As Christians, we don’t have to play by the rules that perpetuate systemic oppression. We don’t have to use the government to take money from taxpayers and reappropriate it how we think it ought to be. We don’t have to wield the government to force businesses to be more accommodating to women who choose to reproduce. A lack of taxpayer funding for something is not the same as a “lack of access” to that thing, and asking the government to extract more money from wage-earners to pay for it is simply attempting to put a band-aid on the situation (if you can imagine a band-aid that is essentially violent and coercive by nature).
We can undermine the entire oppressive and exploitative system by choosing to value both women and children, in and out of the womb, rather than waiting for the same violent system to change while finding exceptions for when it’s okay to kill innocent people in the meantime.
Unfortunately, if Wallis’ idea of “finding common ground” on abortion is based on government programs, then it only perpetuates the same oppressive societal structures that contribute to the prevalence of abortion in the first place. Legalized abortion plus government-run healthcare is a recipe for increasing the abortion rate, as the UK’s current record-breaking abortion rate shows. If valuing unborn human life is taken as a first principle, the market, including in medicine, steps up to meet the demand created by that principle. However, if the lives of the unborn are not valued, that is what becomes reflected in decisions made by insurers and healthcare providers.
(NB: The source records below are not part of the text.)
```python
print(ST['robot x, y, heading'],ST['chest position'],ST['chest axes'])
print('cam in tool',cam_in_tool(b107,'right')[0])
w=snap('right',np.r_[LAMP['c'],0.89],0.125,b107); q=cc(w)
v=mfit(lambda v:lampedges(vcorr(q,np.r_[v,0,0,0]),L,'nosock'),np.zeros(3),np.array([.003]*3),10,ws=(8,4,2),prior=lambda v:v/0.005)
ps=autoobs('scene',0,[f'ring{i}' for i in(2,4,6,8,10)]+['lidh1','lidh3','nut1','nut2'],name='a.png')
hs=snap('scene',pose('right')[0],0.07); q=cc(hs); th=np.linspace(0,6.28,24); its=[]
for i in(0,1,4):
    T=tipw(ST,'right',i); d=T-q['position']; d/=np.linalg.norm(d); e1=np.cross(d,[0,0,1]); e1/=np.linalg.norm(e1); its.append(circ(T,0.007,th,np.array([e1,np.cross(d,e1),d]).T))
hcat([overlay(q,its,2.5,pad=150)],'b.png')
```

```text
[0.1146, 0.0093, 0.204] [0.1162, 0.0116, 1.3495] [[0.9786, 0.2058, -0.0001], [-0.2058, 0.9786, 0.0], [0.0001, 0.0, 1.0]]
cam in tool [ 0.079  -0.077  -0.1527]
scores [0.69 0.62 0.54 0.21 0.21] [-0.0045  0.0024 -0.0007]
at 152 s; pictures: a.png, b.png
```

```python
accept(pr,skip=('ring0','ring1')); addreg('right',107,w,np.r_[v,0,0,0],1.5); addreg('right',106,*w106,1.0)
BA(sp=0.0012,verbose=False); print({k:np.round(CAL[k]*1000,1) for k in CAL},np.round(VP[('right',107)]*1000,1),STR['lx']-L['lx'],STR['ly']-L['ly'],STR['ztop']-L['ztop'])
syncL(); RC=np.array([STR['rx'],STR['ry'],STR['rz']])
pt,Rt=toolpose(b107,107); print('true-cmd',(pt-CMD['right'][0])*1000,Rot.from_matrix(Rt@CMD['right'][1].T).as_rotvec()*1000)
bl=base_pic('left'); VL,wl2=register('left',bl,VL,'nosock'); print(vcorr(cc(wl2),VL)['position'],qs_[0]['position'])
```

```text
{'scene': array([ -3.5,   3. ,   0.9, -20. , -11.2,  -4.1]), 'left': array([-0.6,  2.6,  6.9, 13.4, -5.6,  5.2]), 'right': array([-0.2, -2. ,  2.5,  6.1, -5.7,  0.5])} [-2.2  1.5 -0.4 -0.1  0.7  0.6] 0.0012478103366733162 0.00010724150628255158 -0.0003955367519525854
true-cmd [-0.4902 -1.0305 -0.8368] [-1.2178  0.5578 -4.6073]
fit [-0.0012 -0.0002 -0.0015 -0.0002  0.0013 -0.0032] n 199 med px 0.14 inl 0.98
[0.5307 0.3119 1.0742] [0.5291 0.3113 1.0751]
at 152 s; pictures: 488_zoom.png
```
That’s why in the UK, we see doctors routinely recommending abortion for conditions that the government recognizes are going to be costly to treat, even while knowing that prenatal screening tests have a high false-positive rate. It’s why actress Sally Phillips has accused the government of performing eugenics by strongly recommending abortion for women whose prenatal screening indicates a higher possibility of their child having Down Syndrome (again, despite the high rate of false positives). And, of course, it’s why a judge in the UK ruled that doctors could force a developmentally disabled woman to have an abortion (at 22+ weeks!) against her will, despite the fact that her mother wanted to care for the child (thank God it was successfully appealed). Abortions save insurers (and that includes the government when the government is the insurer) money, and as long as abortion is considered an aspect of healthcare, it’s going to be encouraged over more costly treatment options. No one benefits more from abortion being classified as healthcare than a government in control of that healthcare.
We already share common ground on abortion in that we desire to see the innate worth and dignity of each human being respected, and in that we not only seek that each individual be protected from aggression, but also in promoting their flourishing. The main difference between the libertarian position and statist position is that libertarians recognize that we cannot fix a violent system by simply attempting to wield it and redirect its violence to suit our own ideas of “the common good.” As long as we choose to wield the sword in our attempts to establish that flourishing, there will always be victims.
Such behavior, after all, mirrors the reality of abortion: the oppression of a vulnerable person cloaked as the liberation of another.